He came forward a step and swayed.
Cary's father caught him as he fell and laid him on the lounge.
* * * * *
That night Cary was ill. The next day she was worse. She complained of a sharp pain in her side and toward evening she began to breathe heavily.
At nine, when the post surgeon came again, she was burning with fever, and he shook his head when he listened to her lungs.
"It looks confoundedly like pneumonia," he told the Lieutenant who was standing anxiously by Cary's little brass bed, and he went off to look up a nurse.

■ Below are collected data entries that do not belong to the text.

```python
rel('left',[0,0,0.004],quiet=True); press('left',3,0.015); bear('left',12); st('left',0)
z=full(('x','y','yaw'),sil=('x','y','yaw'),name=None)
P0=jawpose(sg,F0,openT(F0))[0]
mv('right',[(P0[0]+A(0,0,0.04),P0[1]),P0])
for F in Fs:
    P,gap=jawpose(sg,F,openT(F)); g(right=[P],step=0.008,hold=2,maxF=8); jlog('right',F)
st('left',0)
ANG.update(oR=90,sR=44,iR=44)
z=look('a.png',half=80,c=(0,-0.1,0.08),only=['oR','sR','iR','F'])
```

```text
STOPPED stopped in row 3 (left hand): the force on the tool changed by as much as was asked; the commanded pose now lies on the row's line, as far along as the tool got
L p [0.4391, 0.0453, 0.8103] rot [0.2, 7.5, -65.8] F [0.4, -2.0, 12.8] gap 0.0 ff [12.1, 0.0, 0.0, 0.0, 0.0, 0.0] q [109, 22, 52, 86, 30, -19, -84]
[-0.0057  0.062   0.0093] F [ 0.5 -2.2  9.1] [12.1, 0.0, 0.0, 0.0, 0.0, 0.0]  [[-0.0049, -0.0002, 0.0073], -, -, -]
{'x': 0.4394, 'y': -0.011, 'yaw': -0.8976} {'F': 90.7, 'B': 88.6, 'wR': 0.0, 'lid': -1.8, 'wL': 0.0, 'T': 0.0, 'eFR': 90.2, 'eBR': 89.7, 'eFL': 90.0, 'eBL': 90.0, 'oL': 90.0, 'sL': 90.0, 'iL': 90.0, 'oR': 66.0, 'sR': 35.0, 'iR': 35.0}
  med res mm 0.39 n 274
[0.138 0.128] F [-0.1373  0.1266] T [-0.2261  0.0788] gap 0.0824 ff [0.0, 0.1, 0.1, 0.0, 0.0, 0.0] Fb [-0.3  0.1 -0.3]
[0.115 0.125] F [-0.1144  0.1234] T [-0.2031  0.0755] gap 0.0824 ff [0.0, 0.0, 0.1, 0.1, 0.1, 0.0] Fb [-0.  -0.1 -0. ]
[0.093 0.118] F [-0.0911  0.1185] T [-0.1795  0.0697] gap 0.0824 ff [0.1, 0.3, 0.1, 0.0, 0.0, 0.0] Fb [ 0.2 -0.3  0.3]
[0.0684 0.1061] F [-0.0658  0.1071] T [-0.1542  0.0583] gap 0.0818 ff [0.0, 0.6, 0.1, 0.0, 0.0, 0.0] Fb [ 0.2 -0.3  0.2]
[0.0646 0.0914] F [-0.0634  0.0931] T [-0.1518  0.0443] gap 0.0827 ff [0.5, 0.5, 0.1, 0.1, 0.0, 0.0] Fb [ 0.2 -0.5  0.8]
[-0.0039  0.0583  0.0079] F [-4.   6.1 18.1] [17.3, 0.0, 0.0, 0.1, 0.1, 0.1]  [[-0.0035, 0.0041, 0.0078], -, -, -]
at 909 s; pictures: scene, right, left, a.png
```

The Lieutenant bent over the child a moment after the surgeon had left, and then he turned hastily away and lowered the lamp and shaded its glare from Cary's eyes. Then he went over to the window and stood looking out. Below him stretched the yard of his quarters. It was Cary's playground. Beyond the garden lay the parade ground and further off the other officers' quarters. He could see Cary now, her long, straight hair flying in the wind as she tore by the flagstaff to meet him on his return from duty. Way off in the distance he could see the dim, dark outline of the Fort's walls, and beyond, the strip of moonlit sea. He had used to carry Cary on his shoulders, when she was a baby, along those walls and she had used to clap her hands at the sunlight dancing on the water. Everything spoke to him of Cary. He turned and went back to the bed and knelt down by it and buried his head close to the child's—so close that he could feel her hot breath on his cheek.
"I was a fool," he told himself, passionately, "to fancy I could care for a little flower, but I couldn't give her up after her mother died."
He rose presently and cautiously heightened the lamp and wrote a hurried line on a scrap of paper.
"Cary is ill. Pneumonia. Mam' Amy is away. Will you come?"